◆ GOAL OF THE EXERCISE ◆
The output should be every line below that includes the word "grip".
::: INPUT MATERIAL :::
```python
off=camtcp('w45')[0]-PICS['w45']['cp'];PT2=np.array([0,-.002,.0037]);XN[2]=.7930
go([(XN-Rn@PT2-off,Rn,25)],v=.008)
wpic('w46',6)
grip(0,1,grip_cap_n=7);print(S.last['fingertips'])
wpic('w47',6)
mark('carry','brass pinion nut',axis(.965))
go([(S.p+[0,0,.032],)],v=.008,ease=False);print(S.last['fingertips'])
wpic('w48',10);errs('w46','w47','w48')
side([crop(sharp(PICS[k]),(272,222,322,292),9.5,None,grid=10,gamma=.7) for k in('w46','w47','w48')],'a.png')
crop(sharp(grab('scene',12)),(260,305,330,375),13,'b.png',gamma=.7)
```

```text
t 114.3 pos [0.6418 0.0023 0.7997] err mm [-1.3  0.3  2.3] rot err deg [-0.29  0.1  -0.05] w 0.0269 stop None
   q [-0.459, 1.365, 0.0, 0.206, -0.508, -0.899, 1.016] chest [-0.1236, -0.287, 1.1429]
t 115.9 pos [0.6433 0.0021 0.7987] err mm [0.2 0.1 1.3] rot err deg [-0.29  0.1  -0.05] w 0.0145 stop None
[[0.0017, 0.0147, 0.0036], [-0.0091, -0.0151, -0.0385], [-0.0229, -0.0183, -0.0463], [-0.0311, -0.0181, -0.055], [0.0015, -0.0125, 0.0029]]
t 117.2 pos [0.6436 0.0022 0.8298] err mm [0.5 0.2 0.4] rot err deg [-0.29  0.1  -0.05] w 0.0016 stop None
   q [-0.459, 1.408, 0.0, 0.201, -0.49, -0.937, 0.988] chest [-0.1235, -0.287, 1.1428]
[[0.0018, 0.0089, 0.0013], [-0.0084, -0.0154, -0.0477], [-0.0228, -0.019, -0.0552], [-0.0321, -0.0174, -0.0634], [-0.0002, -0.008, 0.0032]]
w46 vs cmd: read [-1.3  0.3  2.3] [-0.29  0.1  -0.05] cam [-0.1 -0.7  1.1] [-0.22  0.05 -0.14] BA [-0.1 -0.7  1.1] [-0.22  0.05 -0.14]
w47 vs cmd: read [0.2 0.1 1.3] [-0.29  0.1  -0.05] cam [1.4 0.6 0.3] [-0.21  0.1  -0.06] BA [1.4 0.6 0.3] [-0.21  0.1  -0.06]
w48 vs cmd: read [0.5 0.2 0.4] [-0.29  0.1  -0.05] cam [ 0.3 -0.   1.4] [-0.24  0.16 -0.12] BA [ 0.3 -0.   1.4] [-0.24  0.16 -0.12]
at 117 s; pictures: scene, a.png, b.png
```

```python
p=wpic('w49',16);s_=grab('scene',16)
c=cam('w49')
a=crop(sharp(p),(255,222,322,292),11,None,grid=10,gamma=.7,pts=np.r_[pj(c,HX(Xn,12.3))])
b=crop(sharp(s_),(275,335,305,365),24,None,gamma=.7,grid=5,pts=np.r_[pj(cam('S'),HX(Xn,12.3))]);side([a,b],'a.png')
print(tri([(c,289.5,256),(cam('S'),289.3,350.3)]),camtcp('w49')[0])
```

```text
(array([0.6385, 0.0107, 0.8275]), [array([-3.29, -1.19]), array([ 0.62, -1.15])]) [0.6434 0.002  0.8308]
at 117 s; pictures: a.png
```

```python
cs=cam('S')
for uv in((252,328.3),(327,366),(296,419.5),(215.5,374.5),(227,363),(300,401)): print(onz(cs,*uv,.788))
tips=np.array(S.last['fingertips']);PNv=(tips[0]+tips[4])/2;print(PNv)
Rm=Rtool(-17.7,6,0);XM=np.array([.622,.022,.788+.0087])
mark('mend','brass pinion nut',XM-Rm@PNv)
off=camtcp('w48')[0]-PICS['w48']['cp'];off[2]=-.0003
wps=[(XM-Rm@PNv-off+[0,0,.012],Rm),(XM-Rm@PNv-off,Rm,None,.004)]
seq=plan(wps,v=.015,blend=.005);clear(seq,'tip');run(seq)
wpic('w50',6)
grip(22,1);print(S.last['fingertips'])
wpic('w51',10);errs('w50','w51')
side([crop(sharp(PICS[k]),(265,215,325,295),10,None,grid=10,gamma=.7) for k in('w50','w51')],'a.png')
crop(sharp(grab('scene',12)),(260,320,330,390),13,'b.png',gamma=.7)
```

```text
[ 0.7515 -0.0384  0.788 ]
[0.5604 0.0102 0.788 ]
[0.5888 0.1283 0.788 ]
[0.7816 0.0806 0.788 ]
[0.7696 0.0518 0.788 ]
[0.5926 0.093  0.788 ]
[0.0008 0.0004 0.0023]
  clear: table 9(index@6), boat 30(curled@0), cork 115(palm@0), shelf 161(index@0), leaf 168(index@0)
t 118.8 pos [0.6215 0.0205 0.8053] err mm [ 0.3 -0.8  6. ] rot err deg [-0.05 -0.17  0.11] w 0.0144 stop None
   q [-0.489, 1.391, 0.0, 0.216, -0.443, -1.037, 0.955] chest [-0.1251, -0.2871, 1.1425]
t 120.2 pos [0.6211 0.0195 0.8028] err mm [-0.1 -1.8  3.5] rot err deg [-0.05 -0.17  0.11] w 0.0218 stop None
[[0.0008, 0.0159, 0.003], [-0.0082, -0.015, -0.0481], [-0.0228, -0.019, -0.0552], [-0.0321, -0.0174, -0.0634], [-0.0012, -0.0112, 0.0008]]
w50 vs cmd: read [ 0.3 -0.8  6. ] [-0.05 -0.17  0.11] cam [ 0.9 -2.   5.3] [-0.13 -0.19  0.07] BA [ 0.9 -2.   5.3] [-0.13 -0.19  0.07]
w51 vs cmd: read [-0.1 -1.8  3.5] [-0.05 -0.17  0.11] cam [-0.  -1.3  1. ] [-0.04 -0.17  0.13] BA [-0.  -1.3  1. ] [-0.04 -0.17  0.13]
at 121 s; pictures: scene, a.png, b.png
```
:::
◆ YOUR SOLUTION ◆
grip(0,1,grip_cap_n=7);print(S.last['fingertips'])
grip(22,1);print(S.last['fingertips'])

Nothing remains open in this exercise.